Como portavoz de la modernidad cinética, Charles Lindbergh se esforzó para divulgar el evangelio de la aviación comercial en América Latina. En 1928, a bordo del Spirit of St. Louis, completó un viaje de 15.100 kilómetros, conocido como “Good Will Tour”. Entre el 13 de diciembre de 1927 y el 8 de febrero de 1928, recorrió distintos países de América Latina y el Caribe. En Ciudad de México, como era típico con los “ases del aire” en la fase “heroica”, Lindbergh fue recibido por una multitud. Se calcula entre 100.000 y 200.000 las personas que se agolparon en el aeropuerto y por horas aguardaron expectantes la llegada del famoso aviador, que había perdido el rumbo correcto a causa de la oscuridad de la noche y la neblina. Estaba presente el presidente Plutarco Elías Calles y su comitiva; en México conoció además a su futura esposa, la hija menor del embajador estadounidense, Dwight Morrow.

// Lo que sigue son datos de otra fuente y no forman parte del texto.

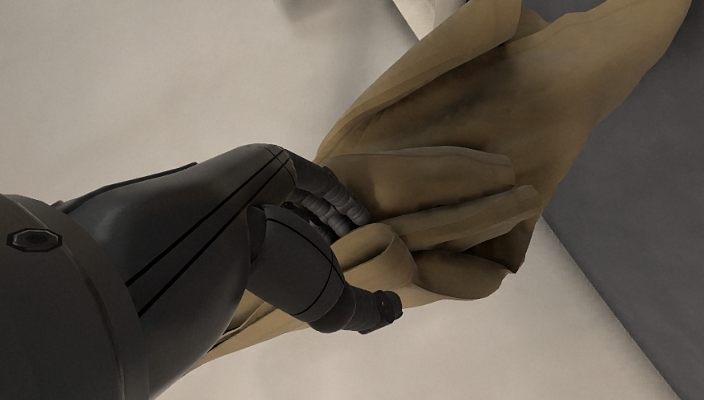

Lindbergh visitó después las capitales de Guatemala, El Salvador, Nicaragua, Costa Rica, Panamá, Colombia, Venezuela, Puerto Rico, Cuba, entre otras capitales de países de la región, donde asimismo fue ovacionado por un público multitudinario. El diario New York Times informó con detalles sobre la travesía aérea del piloto, sus discursos y recepciones. Quizás haya pasado desapercibido, debido a la dimensión legendaria del personaje, que el 4 de febrero de 1928, durante el “Good Will Tour” por América Latina, Lindbergh recién había cumplido 26 años.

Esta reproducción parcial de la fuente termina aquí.